In PD patients, the level of iron is significantly increased in the dense parts of the substantia nigra of the brain. The level of iron is positively correlated with the severity of the disease; thus, the therapeutic role of iron chelators in PD has received much attention. Ferroptosis inhibitors such as Fer-1  are used to inhibit ferroptosis occurrence in animal models of PD, and clinical trial showed improvements in iron deposition in the substantia nigra and the exercise ability of patients treated with deferiprone, but the ability of these small-molecule inhibitors to cross the blood-brain barrier may be one of the prerequisites for their mitigation of PD.

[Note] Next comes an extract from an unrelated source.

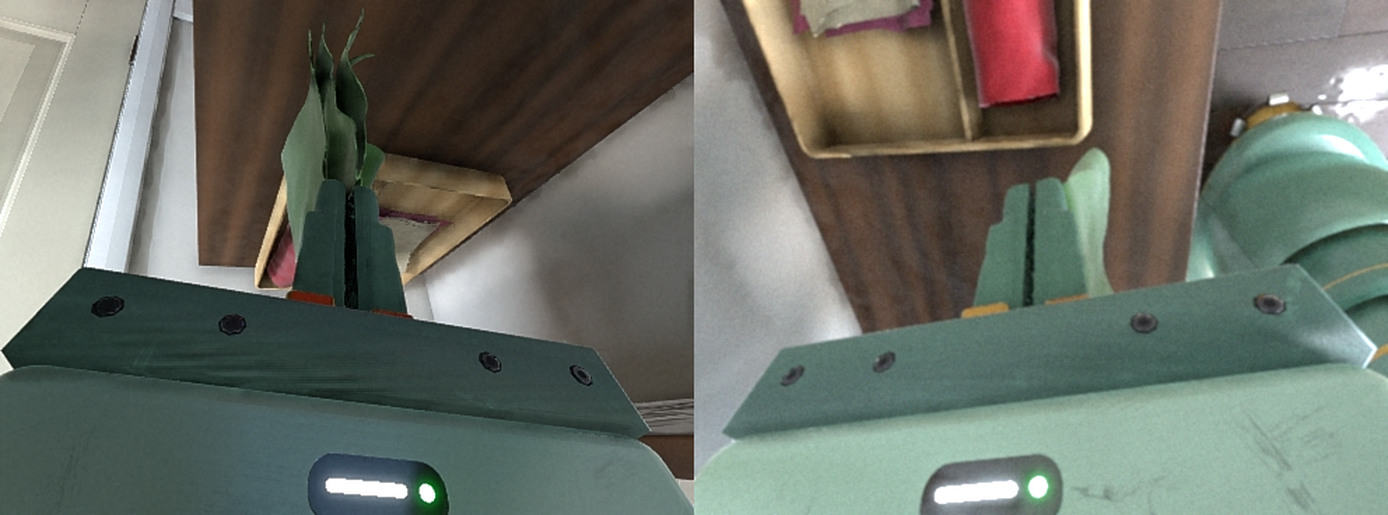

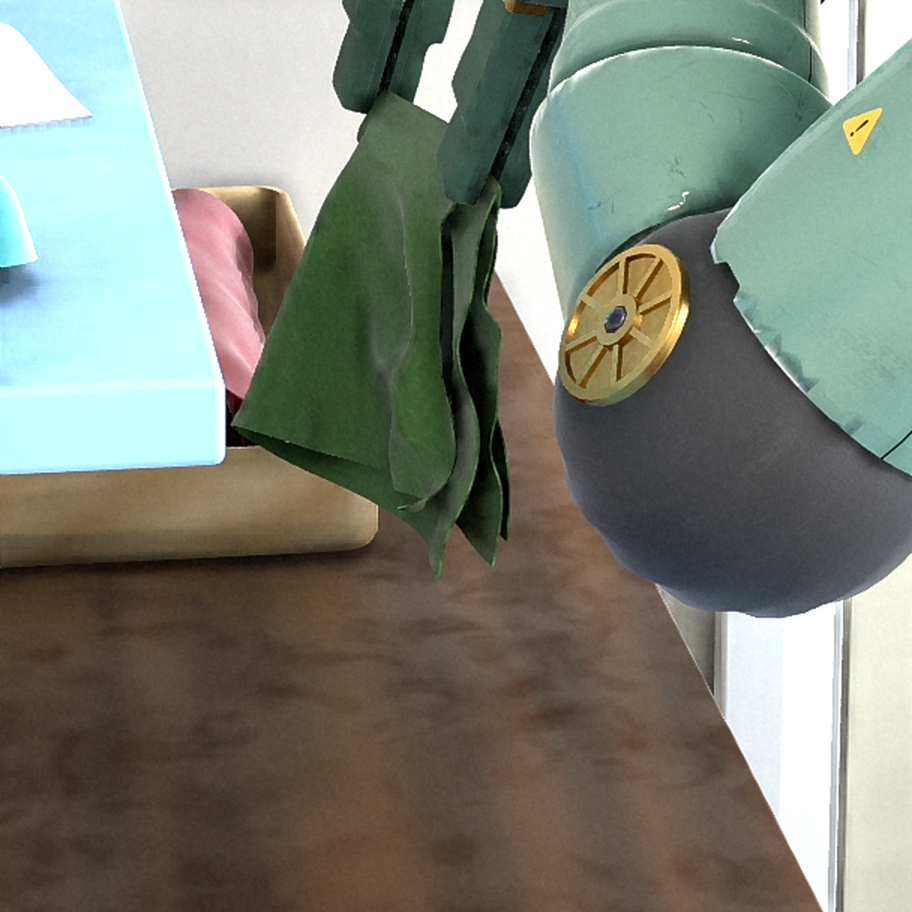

In addition to removing iron deposits directly, currently, researchers expect glial reprogramming to become a promising approach for treating neurodegenerative diseases. It is known that glial cells have the ability to accumulate and store large amounts of iron and have high resistance to iron-mediated toxicity. In addition to store iron via ferritin efficiently, astrocytes also release iron by FPN1 to achieve iron redistribution. Meanwhile, neurotoxin 6-hydroxydopamine, inducing iron accumulation in neurons, might also be capable of promoting iron transport rate in astroglia, indicating a different response between neurons and astroglia in PD. Interestingly, recent studies have found that M1 phagocytes are more resistant to pharmacologically induced ferroptosis than M2 phagocytes due to inducible nitric oxide synthase/nitric oxide (iNOS/NO) enrichment [9]. This finding may allow us to reconsider the role of iNOS inhibitors in PD treatment. The inflammatory environment around neuronal cells exhibits two-way characteristics; expanding the clinical value of targeted cell–cell crosstalk has the opportunity to providing treatment solutions for PD.

Finally, we hope that confirming the relationship between PD risk genes and ferroptosis also benefits the future treatment of the disease. With the current knowledge and evidence, it is difficult to predict whether other known PD risk genes are linked to ferroptosis. Further experiments are urgently needed to evaluate these genes. Negative results might suggest that there are at least two subtypes of PD based on ferroptosis status (“ferroptotic PD” and “nonferroptotic PD”), which might present an opportunity to precisely predict disease progression and formulate personalized treatments, including designing rational medication regimens and diet plans, to alleviate neuronal degeneration in patients.